Op 13 september 2013 heropende het Fries Museum in Leeuwarden
zijn poorten in een geheel nieuw pand aan het Zaailand, alias Wilhelminaplein.
Het verplaatste museum belooft op zijn site een ‘Zoektocht naar het typisch
Friese’. Dat is exact waarvoor ik op deze zaterdag nog bij donker mijn
Hollandse huis en haard verlaten heb.
Zo’n zoektocht houdt me namelijk al jaren bezig. In mijn
werken is het niet minder dan een hardnekkig ‘Vatersuchemotiv’. Zoals de trouwe
lezer weet, ben ik qua komaf een halve Fries, doordat mijn vader een raszuivere
was. Maar ik heb mijn vader nauwelijks gekend en mijn vader heeft Friesland
nauwelijks gekend; hij emigreerde op tweejarige leeftijd naar de aangrenzende,
doch geheel andersoortige provincie Overijssel. Zelf ben ik een geboren en
getogen Randstedeling.
Ik heb opvallend weinig met Friesland, voor een drager van
een eeuwenoude Friese familienaam. Maar als ik er eens ben, dan ben ik wel altijd
op zoek naar mijn wortels in de Friese bodem. Zoals in dit verhaal uit 2011,
toen ik Bolsward en Longerhouw bezocht.
Het Fries Museum is een zusje van Het Glazen Ei van Zwolle
dat ik eerder in deze jaargang deed. Vanuit het deels glazen bouwwerk heb je
een pracht uitzicht over Leeuwarden. Hubert-Jan Henket tekende ervoor, dezelfde
architect als in Zwolle. Het gebouw heeft een lichte en donkere kant, zoals ook
vele Friezen hebben, en vele andere aardbewoners. Aan de glazen kant staan de
zaken tentoongesteld die in het volle licht horen; aan de zwarte kant die, die
het best tot hun recht komen in schemerduister.
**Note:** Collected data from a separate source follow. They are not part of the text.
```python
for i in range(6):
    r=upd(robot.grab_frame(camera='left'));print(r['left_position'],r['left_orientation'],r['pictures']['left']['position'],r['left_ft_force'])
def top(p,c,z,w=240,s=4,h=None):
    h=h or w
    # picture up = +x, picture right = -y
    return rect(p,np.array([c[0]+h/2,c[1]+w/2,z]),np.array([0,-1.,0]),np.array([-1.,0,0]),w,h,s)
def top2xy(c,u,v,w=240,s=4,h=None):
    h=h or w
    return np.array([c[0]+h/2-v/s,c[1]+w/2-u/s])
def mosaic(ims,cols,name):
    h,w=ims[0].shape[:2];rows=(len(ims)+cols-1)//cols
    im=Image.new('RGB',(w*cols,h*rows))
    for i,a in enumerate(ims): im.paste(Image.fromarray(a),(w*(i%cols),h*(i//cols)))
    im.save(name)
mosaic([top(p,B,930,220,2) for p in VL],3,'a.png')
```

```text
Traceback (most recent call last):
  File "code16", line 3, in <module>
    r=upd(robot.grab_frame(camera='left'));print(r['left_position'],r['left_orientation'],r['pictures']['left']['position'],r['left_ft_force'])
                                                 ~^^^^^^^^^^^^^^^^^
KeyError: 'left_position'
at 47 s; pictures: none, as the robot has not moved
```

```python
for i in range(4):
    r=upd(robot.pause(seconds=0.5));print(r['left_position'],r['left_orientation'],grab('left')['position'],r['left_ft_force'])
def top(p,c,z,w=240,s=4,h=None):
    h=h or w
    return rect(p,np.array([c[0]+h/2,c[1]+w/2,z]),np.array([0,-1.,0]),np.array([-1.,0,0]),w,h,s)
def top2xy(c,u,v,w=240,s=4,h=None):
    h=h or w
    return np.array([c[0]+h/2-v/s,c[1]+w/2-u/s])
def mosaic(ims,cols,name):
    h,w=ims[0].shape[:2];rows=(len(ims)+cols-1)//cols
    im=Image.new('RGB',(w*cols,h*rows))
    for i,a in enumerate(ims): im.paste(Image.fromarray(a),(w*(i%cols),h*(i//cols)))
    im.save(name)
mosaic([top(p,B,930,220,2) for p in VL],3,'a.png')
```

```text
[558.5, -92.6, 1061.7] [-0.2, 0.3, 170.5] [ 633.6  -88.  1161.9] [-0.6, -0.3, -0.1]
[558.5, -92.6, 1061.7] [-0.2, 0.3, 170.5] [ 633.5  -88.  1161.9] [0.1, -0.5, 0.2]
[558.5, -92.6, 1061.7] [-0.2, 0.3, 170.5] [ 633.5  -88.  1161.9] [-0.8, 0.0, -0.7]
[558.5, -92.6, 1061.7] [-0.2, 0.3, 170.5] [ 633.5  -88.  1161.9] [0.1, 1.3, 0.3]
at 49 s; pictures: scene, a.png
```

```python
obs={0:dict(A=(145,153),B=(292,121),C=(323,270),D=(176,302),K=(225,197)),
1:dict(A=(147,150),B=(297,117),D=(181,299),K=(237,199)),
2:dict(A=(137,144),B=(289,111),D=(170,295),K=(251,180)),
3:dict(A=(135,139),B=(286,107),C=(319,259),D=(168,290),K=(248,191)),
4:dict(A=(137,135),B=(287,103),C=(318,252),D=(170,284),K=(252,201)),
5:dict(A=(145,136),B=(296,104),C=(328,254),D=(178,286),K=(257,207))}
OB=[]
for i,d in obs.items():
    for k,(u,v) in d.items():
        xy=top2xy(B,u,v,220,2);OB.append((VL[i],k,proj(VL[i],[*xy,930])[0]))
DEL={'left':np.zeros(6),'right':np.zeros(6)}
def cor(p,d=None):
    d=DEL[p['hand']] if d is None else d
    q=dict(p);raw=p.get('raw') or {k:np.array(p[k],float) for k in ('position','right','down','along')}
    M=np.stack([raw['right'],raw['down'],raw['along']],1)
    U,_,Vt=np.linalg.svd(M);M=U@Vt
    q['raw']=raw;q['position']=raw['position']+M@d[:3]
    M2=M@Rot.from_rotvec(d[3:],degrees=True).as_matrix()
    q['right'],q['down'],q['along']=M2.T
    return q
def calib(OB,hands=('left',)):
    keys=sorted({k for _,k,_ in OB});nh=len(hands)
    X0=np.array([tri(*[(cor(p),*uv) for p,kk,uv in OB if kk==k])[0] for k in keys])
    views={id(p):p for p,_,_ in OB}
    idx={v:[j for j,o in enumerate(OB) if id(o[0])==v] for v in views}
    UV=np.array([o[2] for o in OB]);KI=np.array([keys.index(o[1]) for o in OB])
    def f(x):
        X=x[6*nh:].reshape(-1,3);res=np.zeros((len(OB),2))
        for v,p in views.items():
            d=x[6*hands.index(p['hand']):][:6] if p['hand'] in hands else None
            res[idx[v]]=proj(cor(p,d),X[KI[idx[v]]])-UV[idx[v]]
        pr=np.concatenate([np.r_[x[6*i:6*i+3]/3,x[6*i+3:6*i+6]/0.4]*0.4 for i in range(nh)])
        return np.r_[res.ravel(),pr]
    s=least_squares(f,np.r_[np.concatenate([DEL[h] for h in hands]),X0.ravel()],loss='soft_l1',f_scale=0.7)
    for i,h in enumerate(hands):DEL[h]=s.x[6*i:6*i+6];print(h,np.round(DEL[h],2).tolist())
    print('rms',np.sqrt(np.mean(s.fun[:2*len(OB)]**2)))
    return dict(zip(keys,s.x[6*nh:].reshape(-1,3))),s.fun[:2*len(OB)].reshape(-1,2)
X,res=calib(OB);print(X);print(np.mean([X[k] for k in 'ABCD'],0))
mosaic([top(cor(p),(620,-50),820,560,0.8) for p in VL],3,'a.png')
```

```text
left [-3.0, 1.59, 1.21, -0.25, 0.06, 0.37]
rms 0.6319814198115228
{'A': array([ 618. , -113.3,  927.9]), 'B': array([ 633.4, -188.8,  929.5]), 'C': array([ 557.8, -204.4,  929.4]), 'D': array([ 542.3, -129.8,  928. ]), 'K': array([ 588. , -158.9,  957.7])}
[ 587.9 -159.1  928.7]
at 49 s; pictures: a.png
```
De gemeente Leeuwarden kreeg in 2001 een legaat van 40
miljoen gulden (18 miljoen euro) voor de verplaatsing en herbouw van dit museum. De gulle
schenker was de befaamde architect Abe Bonnema. Maar het gebouw moest dan wel
op het Zaailand komen en ontworpen worden door Henket.
De bevolking sprak zich in 2007 bij referendum tegen het
Zaailandplan uit, maar het gemeentebestuur zette het toch door. Dat kan ik me
allebei wel voorstellen. Het gebouw, hoe mooi en doordacht het ook ontworpen
is, staat raar scheef tegenover het statige Gerechtsgebouw met zijn klassieke zuilen. En er moest
voor de commercie ook nog een kneuterig, lelijk rijtje winkels en woningen gebouwd
worden op dat plein. Maar wat kon het gemeentebestuur anders? 18 miljoen euro
in het water gooien?
Hoe je ook over die kwestie mag denken, het museum sloeg wel
aan bij het publiek, misschien zelfs ook wel bij de tegenstemmers. Na de
opening op 13 september passeerden gedurende de rest van 2013 64.000 betalende
bezoekers de digitale toegangshekken, tegen gemiddeld 55.000 in een heel jaar
in het oude museum aan de Turfmarkt.
Wie er een riks voor overheeft bovenop de entreeprijs van
een tientje, kan een audiotour nemen, waarbij de in Leeuwarden geboren
cabaretier Jan Jaap van der Wal je meeneemt langs de topstukken. Onderwijl
vertelt hij ook iets over de totstandkoming van het museum. Echt een aanrader;
je ziet aan zijn hand in een ruim uur tijd alle museumzalen, en kunt overal op
de pauzetoets drukken om zaken nader te bekijken.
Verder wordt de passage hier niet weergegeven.